Obama tem sinalizado que vai manter algumas políticas de Bush
da Folha Online
Desde sua vitória como presidente eleito dos Estados Unidos, Barack Obama tem procurado ampliar sua base dentro do país. Ele tem indicado que vai manter algumas políticas do governo de George W. Bush, especialmente em relação ao livre comércio e à política externa.
As informações são de Flávio Rocha, doutor em ciência política pela USP (Universidade de São Paulo) e professor do curso de relações internacionais da Faculdade Santa Marcelina.
Flavio Rocha fala sobre os desafios de Obama
Segundo o cientista político, o democrata terá dois grandes problemas iniciais para enfrentar na sua gestão, que irão gerar um forte impacto na política doméstica norte-americana. O primeiro, é o problema iraquiano.
"Durante a eleição, o presidente Obama havia se comprometido a retirar todas as tropas americanas até 2010. Só que no processo final da eleição, o governo de Bush chegou a um acordo com o governo do Iraque, segundo o qual as forças americanas só sairiam em 2011", relata.

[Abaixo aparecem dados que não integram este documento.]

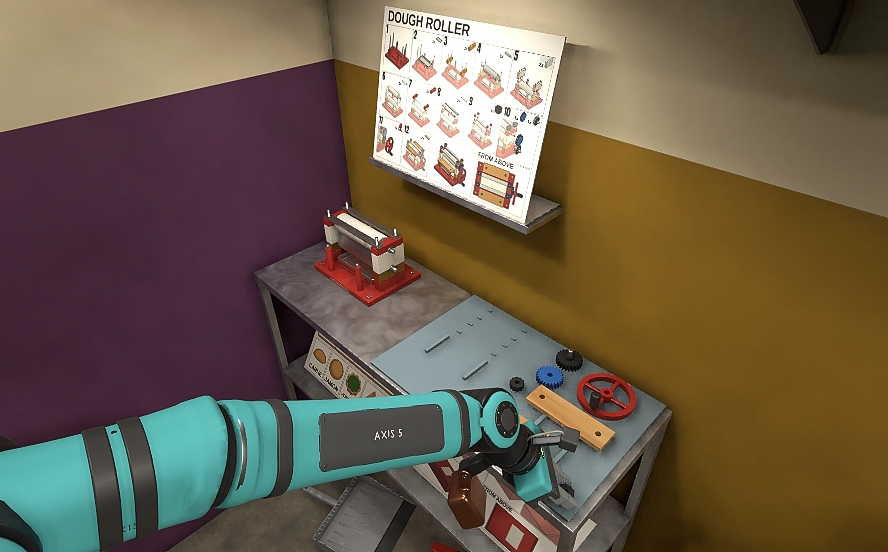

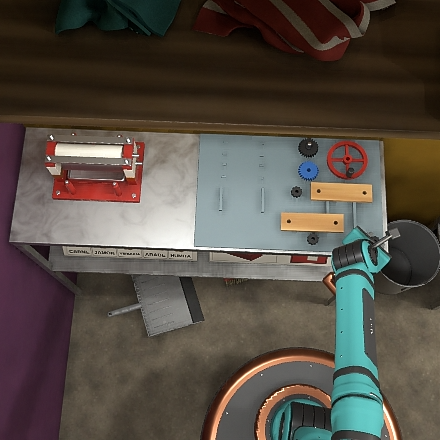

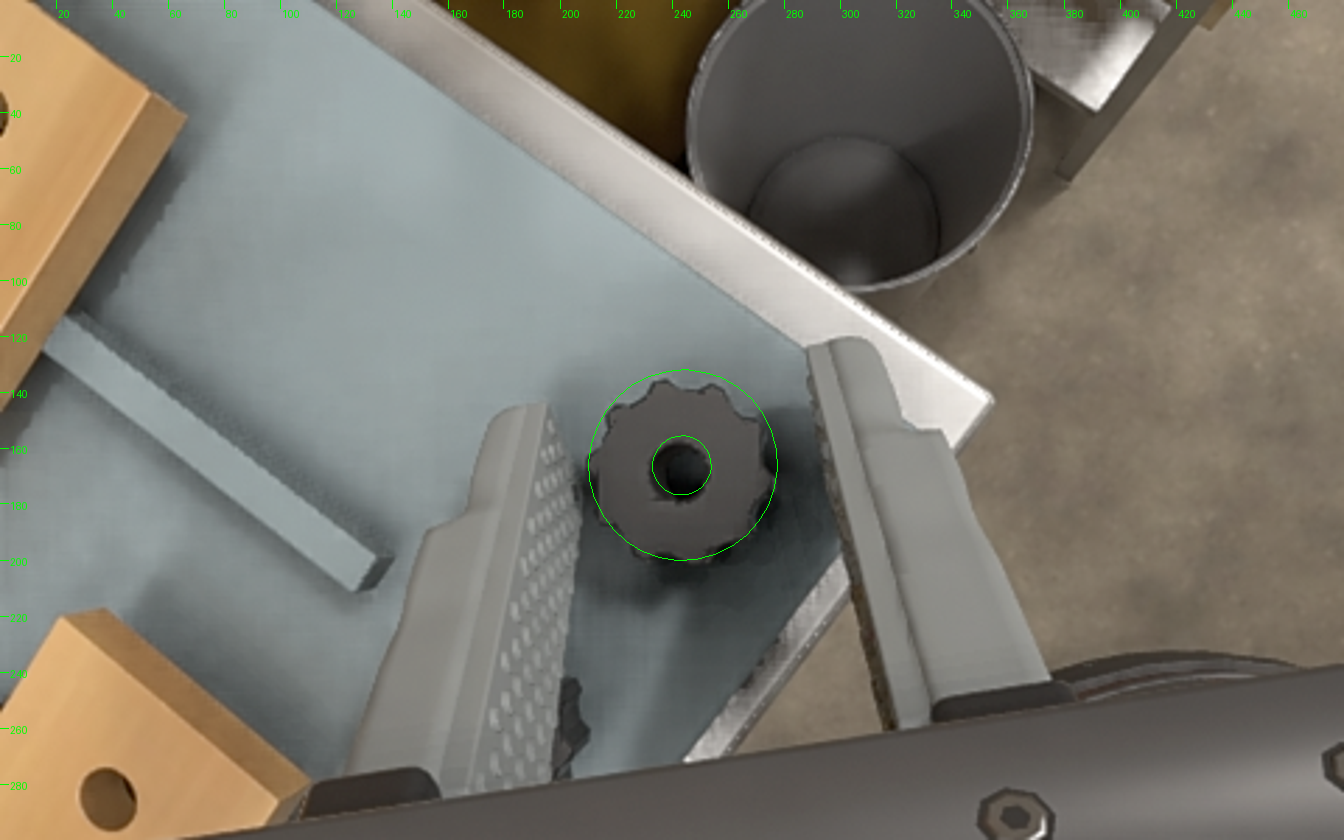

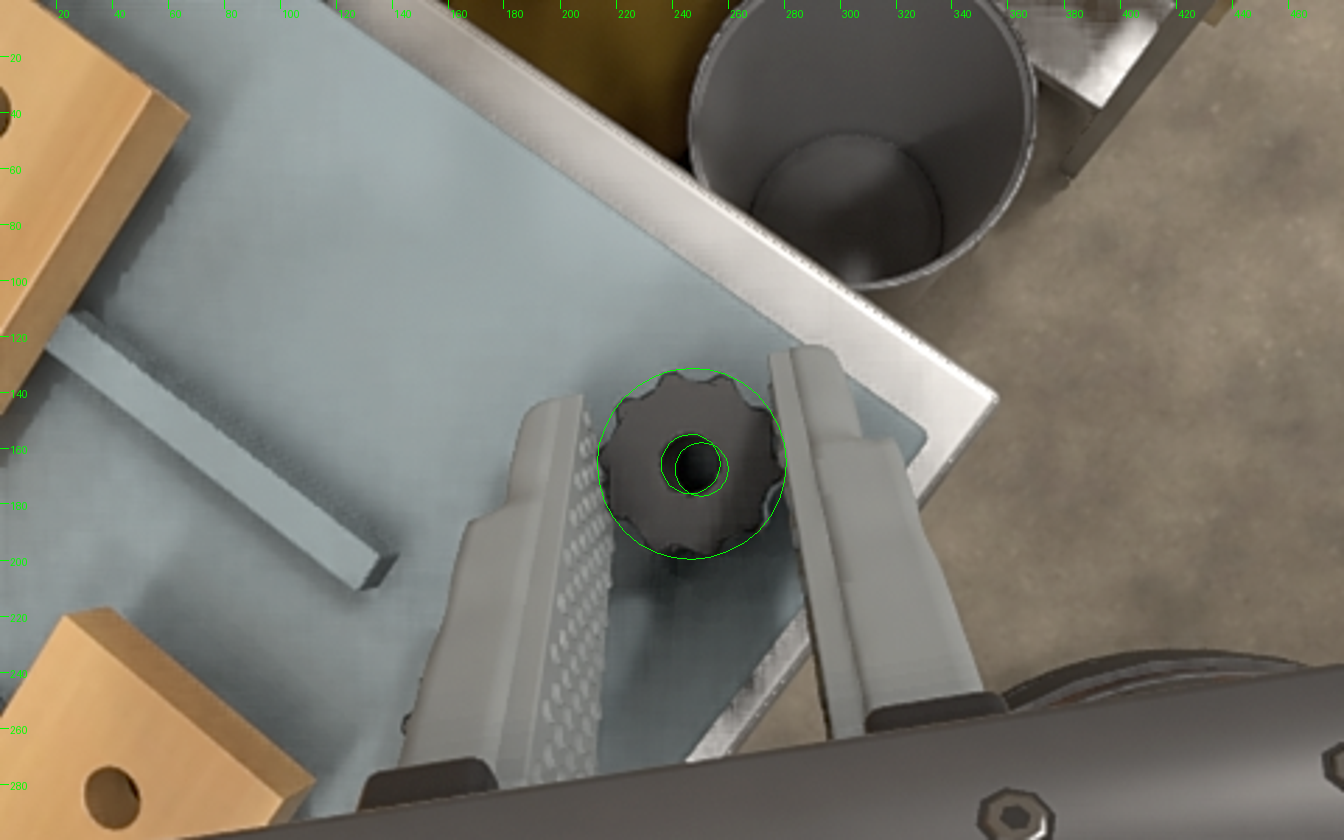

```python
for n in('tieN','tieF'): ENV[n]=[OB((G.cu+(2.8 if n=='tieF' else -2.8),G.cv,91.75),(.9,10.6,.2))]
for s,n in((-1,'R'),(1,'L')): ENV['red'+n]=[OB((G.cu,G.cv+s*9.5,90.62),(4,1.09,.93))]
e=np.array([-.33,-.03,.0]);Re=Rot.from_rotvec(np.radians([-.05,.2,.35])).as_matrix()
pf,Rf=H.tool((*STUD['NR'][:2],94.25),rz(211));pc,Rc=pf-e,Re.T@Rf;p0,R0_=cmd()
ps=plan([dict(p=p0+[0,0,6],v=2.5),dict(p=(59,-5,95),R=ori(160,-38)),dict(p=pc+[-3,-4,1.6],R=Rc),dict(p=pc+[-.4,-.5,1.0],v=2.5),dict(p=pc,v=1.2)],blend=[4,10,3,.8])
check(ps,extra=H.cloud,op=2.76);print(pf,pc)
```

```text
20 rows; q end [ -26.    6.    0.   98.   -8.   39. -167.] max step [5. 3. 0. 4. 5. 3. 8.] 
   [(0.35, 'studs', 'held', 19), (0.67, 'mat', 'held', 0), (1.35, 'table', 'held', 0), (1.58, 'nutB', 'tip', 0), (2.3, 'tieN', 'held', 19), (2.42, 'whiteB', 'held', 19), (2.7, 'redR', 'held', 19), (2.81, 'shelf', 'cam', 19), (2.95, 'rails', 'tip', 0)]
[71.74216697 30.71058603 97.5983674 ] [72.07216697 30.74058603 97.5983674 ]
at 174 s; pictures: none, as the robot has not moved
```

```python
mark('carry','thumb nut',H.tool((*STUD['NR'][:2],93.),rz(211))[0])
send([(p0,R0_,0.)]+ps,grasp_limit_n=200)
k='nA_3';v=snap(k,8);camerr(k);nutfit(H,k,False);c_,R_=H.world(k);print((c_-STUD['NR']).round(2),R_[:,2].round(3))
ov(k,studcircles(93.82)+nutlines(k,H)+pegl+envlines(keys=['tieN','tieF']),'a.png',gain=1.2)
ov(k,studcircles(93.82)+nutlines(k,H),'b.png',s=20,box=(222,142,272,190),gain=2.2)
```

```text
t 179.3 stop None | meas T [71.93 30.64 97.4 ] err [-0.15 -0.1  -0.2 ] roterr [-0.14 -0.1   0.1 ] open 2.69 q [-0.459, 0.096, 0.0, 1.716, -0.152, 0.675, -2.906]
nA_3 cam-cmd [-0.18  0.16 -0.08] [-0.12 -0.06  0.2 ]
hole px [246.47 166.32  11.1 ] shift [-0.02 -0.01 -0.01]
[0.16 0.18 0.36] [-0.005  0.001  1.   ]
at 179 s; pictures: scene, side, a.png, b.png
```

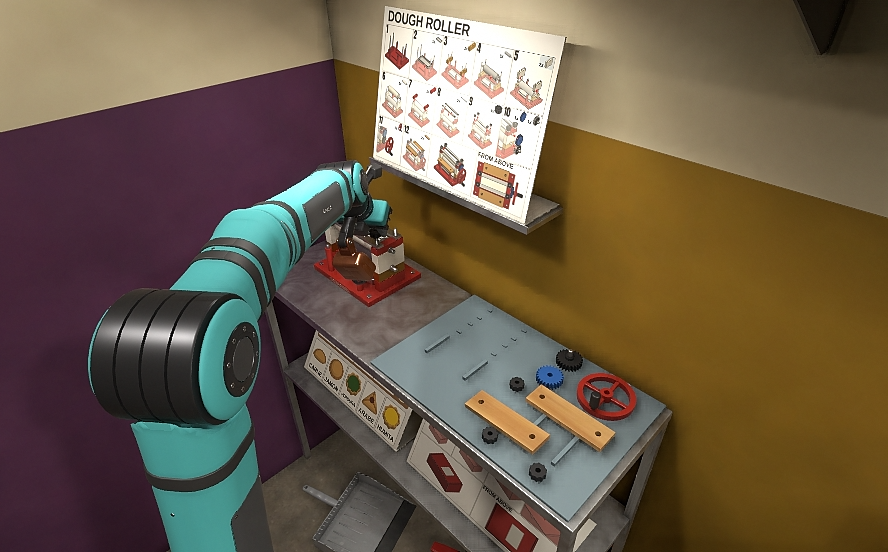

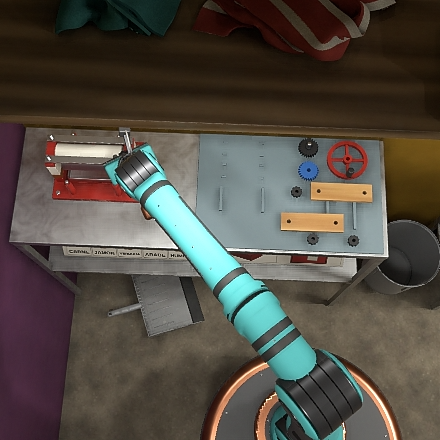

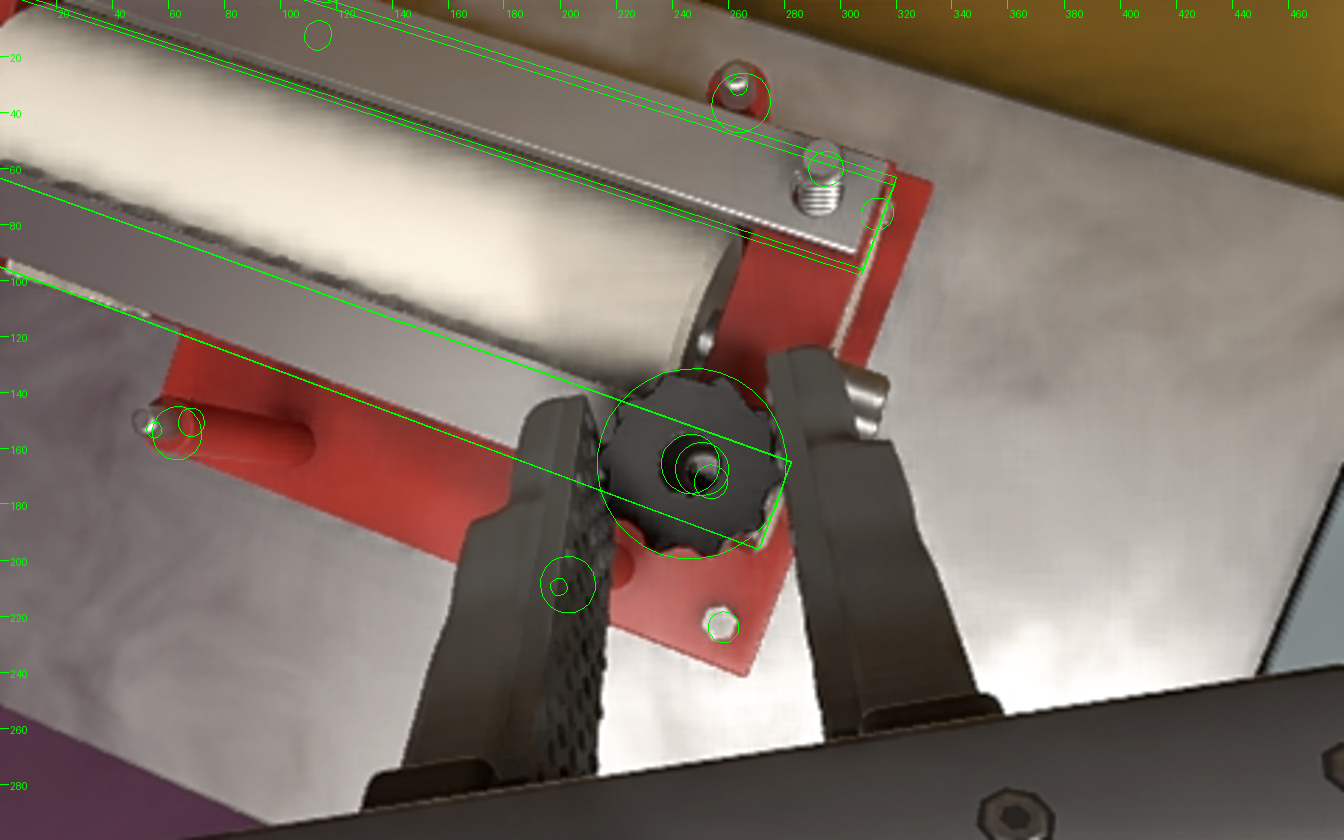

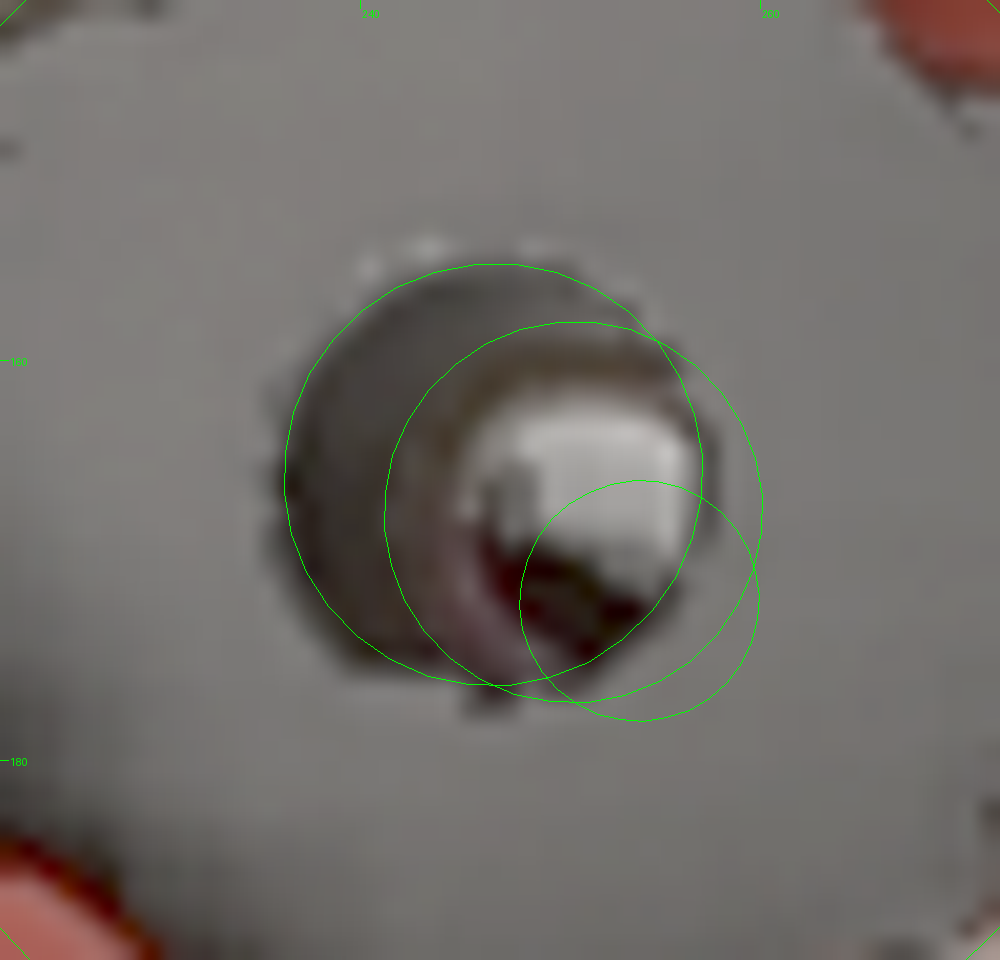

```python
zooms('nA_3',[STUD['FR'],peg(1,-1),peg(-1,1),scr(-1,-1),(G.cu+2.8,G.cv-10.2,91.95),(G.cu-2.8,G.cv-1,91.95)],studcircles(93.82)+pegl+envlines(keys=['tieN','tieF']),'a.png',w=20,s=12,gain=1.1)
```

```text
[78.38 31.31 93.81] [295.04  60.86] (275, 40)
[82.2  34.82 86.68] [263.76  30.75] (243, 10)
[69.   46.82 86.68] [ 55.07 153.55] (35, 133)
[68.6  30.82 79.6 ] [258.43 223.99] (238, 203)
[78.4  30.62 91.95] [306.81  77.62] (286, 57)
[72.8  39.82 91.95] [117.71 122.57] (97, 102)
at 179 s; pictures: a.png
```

O professor diz que com isso, Obama terá o desafio de manter presença --ainda que "mínima"--no Iraque, ao mesmo tempo em que tenta estabelecer negociações com o Irã, a potência dominante no golfo Pérsico.
"Em meio a isso, ele também deverá sinalizar para seus dois maiores aliados na região, a Arábia Saudita e Israel, que eles, os EUA, não vão deixar esses aliados vulneráveis frente a pressão constante que o Irã está construindo na região", acrescenta.
O segundo fator que Barack Obama terá que lidar é em relação ao Afeganistão, comenta o professor. Durante a campanha eleitoral, Obama tinha declarado que o foco da guerra tinha que se transferir do Iraque para o Afeganistão, devido às presenças do Talebã e da Al Qaeda.
"Essa situação só fez ficar agravada no último mês por conta dos ataques terroristas em Mumbai, na Índia. Então, a Índia vê, com certa razão, a presença de membros da Inteligência paquistanesa na instrumentalização desses ataques", explica.
Segundo Rocha, a situação no Paquistão ficou ainda mais delicada, pois rotas paquistanesas são usadas para passar todo o apoio logístico que os EUA e a Otan (Organização do Tratado Atlântico Norte) usam para suas operações no Afeganistão.
"Se o Paquistão se tornar um país cada vez mais instável, toda a estratégia americana voltada para o Afeganistão fica em perigo. Ou seja, o custo político para operar dentro de território afegão sobe enormemente. O que pode lançar o governo Obama em uma situação similar a do governo Bush.
O professor afirma que o Iraque foi o momento negativo que marcou toda a gestão de George W. Bush, e o Paquistão pode se tornar a fase negativa do governo Obama.